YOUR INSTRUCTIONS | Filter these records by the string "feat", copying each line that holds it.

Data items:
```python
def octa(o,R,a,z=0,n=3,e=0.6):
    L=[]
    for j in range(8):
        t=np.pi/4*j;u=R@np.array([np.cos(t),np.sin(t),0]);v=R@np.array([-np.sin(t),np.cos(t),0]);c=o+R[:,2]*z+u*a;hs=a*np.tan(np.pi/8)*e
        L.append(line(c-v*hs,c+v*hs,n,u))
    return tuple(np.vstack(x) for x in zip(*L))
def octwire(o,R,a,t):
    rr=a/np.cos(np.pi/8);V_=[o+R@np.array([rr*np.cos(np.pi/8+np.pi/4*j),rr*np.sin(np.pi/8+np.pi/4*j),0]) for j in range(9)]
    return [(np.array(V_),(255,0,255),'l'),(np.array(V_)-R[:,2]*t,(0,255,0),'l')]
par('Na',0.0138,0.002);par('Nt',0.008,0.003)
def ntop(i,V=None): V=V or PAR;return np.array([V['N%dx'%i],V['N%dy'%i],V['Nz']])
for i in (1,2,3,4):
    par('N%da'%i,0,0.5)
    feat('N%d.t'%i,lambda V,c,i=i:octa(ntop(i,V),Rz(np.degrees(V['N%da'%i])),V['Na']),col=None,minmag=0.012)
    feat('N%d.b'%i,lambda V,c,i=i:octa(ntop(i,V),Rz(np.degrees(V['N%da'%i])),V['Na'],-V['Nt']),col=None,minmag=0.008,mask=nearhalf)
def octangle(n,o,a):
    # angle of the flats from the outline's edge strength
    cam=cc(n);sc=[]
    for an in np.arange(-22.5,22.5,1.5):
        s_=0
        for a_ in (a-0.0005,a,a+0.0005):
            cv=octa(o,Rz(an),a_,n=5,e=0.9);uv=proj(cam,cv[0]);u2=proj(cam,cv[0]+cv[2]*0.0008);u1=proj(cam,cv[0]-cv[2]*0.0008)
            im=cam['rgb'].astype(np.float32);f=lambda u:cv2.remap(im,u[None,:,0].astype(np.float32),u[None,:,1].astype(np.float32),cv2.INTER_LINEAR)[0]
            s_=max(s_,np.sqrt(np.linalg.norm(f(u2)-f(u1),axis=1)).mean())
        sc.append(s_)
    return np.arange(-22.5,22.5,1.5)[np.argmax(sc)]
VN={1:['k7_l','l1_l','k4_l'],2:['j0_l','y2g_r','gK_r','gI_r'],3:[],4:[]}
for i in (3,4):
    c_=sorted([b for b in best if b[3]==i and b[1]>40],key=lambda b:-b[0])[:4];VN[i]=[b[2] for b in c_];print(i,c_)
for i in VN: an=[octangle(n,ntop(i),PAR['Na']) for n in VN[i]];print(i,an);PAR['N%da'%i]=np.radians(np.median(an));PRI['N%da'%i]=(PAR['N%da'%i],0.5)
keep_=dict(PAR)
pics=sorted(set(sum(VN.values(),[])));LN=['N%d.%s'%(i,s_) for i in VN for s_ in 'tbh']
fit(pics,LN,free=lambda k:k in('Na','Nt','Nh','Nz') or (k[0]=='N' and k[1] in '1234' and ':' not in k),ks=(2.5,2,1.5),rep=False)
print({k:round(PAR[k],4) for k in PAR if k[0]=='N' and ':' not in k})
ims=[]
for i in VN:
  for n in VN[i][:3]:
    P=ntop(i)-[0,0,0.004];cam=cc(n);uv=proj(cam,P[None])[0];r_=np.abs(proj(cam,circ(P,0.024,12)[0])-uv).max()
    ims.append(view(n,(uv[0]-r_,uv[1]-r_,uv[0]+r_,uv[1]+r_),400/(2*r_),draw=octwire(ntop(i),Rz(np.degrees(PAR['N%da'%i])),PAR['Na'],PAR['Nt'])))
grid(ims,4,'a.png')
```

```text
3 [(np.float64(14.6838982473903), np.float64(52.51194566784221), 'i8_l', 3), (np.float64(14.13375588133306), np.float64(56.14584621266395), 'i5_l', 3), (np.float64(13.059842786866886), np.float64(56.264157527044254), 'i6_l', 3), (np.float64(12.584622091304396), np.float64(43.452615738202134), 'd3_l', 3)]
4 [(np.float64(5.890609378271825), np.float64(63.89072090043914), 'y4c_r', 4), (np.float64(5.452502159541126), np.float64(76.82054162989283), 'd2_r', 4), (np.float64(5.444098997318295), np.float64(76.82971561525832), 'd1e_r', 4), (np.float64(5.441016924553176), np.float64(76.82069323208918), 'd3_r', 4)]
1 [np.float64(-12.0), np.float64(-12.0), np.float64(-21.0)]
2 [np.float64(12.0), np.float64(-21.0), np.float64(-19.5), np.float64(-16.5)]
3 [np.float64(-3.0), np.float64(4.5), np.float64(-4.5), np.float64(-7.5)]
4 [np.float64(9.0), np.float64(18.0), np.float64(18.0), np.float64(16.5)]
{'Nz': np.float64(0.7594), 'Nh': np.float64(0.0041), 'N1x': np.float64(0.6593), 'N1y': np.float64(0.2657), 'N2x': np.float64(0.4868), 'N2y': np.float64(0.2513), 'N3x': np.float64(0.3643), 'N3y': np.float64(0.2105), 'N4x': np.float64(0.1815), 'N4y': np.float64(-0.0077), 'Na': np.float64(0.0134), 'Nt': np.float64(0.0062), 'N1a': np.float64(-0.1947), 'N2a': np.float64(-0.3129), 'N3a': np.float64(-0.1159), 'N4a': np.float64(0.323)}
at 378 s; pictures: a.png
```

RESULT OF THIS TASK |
    feat('N%d.t'%i,lambda V,c,i=i:octa(ntop(i,V),Rz(np.degrees(V['N%da'%i])),V['Na']),col=None,minmag=0.012)
    feat('N%d.b'%i,lambda V,c,i=i:octa(ntop(i,V),Rz(np.degrees(V['N%da'%i])),V['Na'],-V['Nt']),col=None,minmag=0.008,mask=nearhalf)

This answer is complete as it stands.